Worker. Length 4 lines.-Head, thorax, legs, and nodes of the petiole, ferruginous; abdomen smooth, shining black. Head large, wider than the thorax or abdomen, longitudinally striated, the striae stronger and more deeply impressed on the anterior portion of the face; the mandibles triangular, striated, and armed with strong black teeth on their inner margin. Thorax: its margins raised, the lateral angles of the anterior margin produced and acute; the disk longitudinally striated, with a deep strangulation between the meso- and metathorax, the latter coarsely rugose, and having on each side a short blunt tooth; the sides of the mesothorax have also a sharp angle or tooth at their margins at the verge of the strangulation, before which the sides are rounded; the femora very much thickened in the middle and much attenuated at their base and apex, the tibiae slightly incrassate; the legs very smooth and shining with the tarsi deep ferruginous. Abdomen ovate, narrowed at the base, which is slightly rufous; the nodes of the petiole rugose, the first elongated, the second subglobose; the first node is produced in the middle above into a short acute spine, and it has also a spine at its base beneath.

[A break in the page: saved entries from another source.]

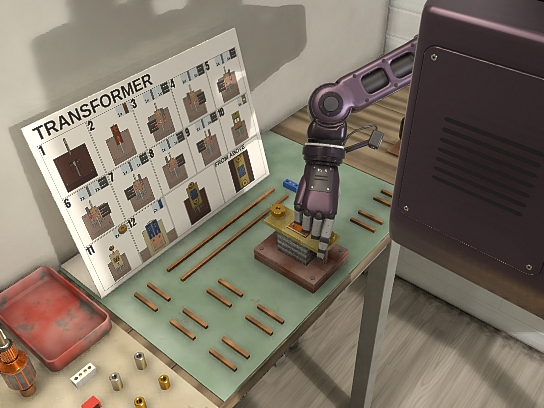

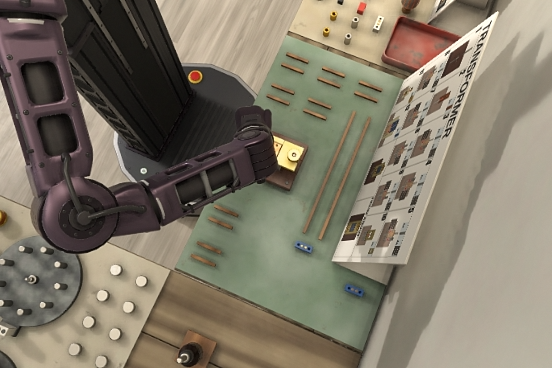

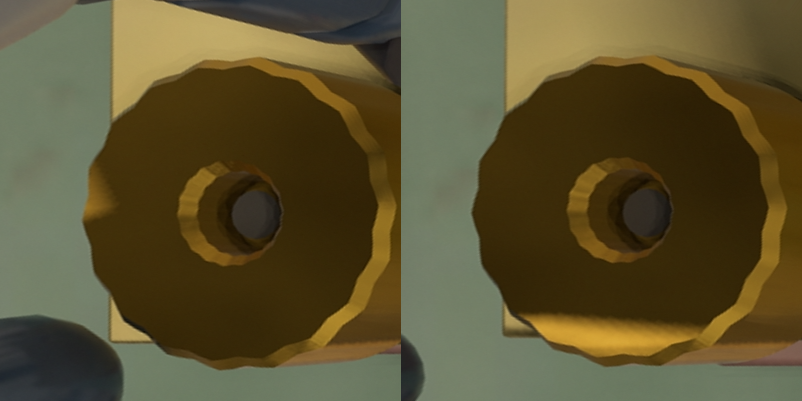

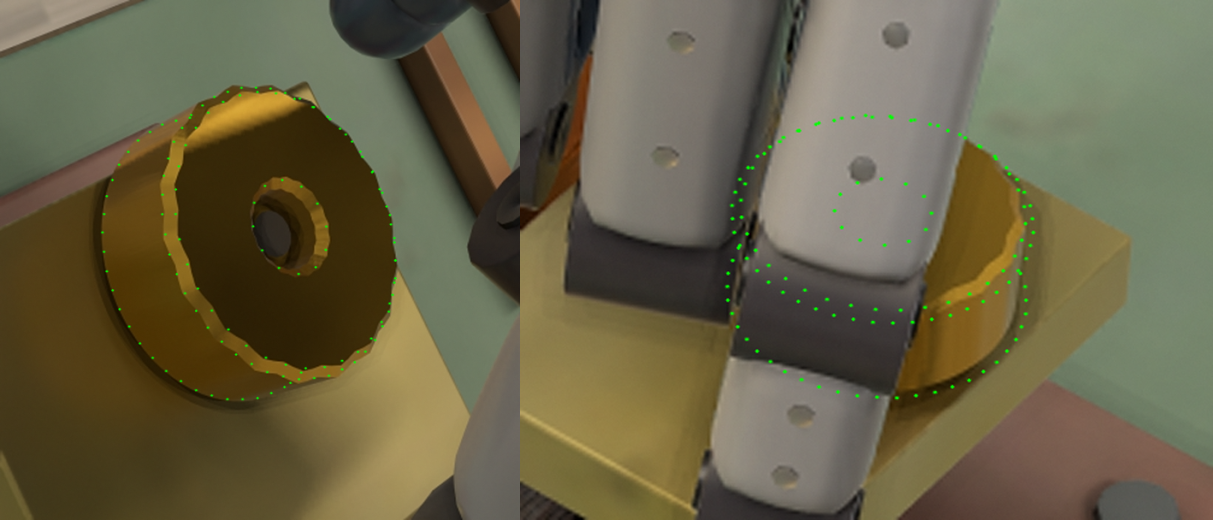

Female. Length 6 1/4 lines.-Of the same colour as the worker: the head rather more elongate-quadrate; the thorax elongateovate, sculptured as in the worker; wings subhyaline, the nervures pale rufo-testaceous, the stigma fuscous; the femora swollen as in the worker; the basal node is raised in the middle to a sharp transversely rounded edge, not spined; beneath, at its base, is a flattened acute tooth: otherwise like the worker.
Hab. Australia (Adelaide).
This fine species is placed provisionally in the genus Myrmecina HNS : a dissection of the parts of the mouth would determine that question; it is however closely allied to that genus, if not belonging to it; the neuration of the wings only diners in their anterior pair having the cubital vein and also the subdiscoidal vein continued to the apical margin of the wing.